The initial CCP was established very quickly following EMS arrival at the complex. An officer assigned to reconnaissance saw that many evacuees were leaving the complex in apparent distress, without their coats, in the snow and 20-degree temperature. As he investigated where they were going, he noted their migration to the Winter Garden, an enclosed atrium and food court in the World Financial Center across the street. On entering the Winter Garden, he observed a large crowd of people requiring medical assistance. This operation naturally evolved into the Winter Garden Division.

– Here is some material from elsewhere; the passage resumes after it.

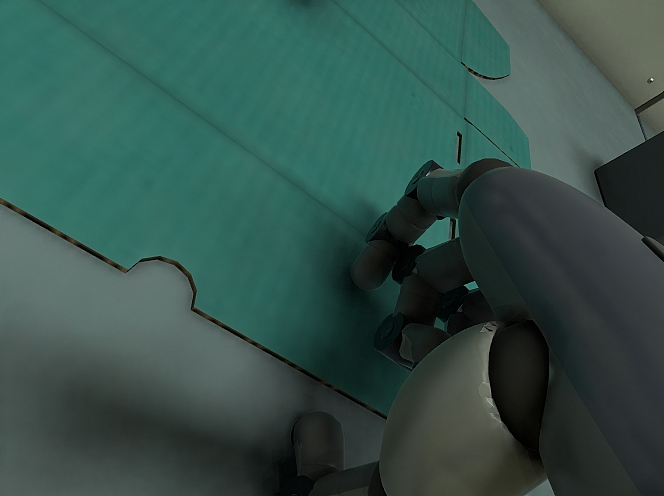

Additional CCPs were established in the lobbies of nearby buildings and on commandeered transit buses in the surrounding streets. The forward triage areas on the upper floors of the towers gradually evolved into CCPs, as victims on the upper floors were gathered there to receive care and await emergency evacuation down the stairs or the restoration of powder for elevator egress.

TREATMENT

In the CCPs, paramedics and EMTs primarily administered oxygen, assessed patients, and gave psychological first aid. Most patients did well with this supportive therapy, but some required ALS care, including cardiac monitoring, intravenous line placement, and parenteral medication. When critical patients were detected through the triage process, where evacuation was possible, they were treated and transported rapidly to area hospitals. In several cases, critical patients were treated for extended periods of time on the upper levels of the towers until the logistics of their evacuation could be put into place.

Ordinarily, NYC*EMS paramedics utilize standing orders to provide initial ALS care and then are required to contact the EMS Telemetry Control Center physician for clearance to implement medical-control options. At this incident, the EMS medical director authorized the implementation of all medical-control options as standing orders, eliminating the need for telemetry contact and streamlining patient care in many cases.

Similar issues arose with those paramedics who responded from New Jersey on mutual aid. With the authorization of a New York State Department of Health representative at the scene, the New Jersey resources were permitted to utilize their standing orders and communicate with their own medical control in New Jersey, allowing them to provide a full spectrum of ALS care without burdening the New York City system.

TRANSPORT

Patients requiring hospital care were transported to one of 17 hospitals in three boroughs. To minimize radio congestion, each division was directed to make its own hospital selections. Although this was potentially problematic, the geographic layout of the scene facilitated each division’s routing of patients in a different direction from the incident, avoiding a major impact on the hospitals in all but two cases.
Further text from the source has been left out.